First, the framework level to ensure that the consumption behavior of exactly once, but the upper business logic consumption failure or network problems, or a variety of problems, resulting in consumption failure, the bottom to the business development to do. Reasons for doing so.

  • framework and the underlying components only to ensure the correctness of the flow of job state
  • Framework consumer side only to ensure the uniformity of consumption behavior
  • delayed tasks in different business behavior is not uniform
    • Emphasis on the mandatory nature of the task, the consumption of failure requires continuous retry until the task success
    • Emphasis on the punctuality of the task, then consumption failure, business-insensitive, can choose to discard

Here is a description of how the consumer side of the framework to ensure the uniformity of consumption behavior.
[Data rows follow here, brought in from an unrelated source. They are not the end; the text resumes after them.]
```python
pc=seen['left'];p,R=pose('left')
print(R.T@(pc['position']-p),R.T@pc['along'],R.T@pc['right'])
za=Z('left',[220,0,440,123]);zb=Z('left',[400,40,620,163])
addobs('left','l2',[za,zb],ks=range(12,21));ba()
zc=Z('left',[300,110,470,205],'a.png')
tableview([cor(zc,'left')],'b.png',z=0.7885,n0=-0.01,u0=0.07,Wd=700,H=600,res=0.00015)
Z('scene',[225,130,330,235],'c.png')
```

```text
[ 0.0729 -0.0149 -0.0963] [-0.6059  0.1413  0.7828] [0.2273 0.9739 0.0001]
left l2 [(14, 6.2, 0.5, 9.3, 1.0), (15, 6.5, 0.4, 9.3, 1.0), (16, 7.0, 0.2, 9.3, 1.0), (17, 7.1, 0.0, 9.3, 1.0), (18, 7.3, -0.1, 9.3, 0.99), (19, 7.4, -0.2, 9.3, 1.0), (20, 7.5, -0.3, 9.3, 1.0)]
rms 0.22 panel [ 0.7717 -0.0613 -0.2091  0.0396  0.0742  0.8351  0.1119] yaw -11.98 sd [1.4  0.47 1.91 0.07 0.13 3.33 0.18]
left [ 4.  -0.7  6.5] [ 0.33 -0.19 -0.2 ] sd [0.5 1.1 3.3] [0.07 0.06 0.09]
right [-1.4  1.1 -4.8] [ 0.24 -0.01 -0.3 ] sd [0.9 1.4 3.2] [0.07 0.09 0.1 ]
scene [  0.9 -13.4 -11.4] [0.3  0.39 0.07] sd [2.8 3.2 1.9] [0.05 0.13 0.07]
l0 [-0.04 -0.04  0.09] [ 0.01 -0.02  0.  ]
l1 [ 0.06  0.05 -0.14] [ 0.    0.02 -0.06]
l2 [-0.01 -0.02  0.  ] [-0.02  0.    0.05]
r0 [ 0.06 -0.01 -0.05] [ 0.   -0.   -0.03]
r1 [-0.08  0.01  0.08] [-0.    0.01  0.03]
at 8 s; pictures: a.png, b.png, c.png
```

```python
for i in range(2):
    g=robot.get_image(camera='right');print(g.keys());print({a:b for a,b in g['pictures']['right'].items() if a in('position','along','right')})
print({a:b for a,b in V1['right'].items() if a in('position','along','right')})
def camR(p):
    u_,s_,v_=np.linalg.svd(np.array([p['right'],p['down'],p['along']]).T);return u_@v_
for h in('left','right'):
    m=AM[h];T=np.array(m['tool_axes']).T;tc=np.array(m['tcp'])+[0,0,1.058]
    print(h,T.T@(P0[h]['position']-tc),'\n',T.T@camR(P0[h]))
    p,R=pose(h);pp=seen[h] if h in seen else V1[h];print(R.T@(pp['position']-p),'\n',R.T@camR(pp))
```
There are cluster and node. cluster.

https://github.com/tal-tech/go-queue/blob/master/dq/consumer.go#L45

  • The cluster internally repackages the consume handler with a layer
  • hash the consume body and use this hash as the key for redis de-duplication
  • If it exists, it is not processed and is discarded

node​

https://github.com/tal-tech/go-queue/blob/master/dq/consumernode.go#L36

  • consume node to get ready job; first execute Reserve(TTR), book this job, will execute this job for logical processing
  • delete(job) in the node; then consume
    • If it fails, it will be thrown up to the business layer to do the corresponding under the hood retry

So for the consumption side, developers need to implement the idempotency of consumption themselves.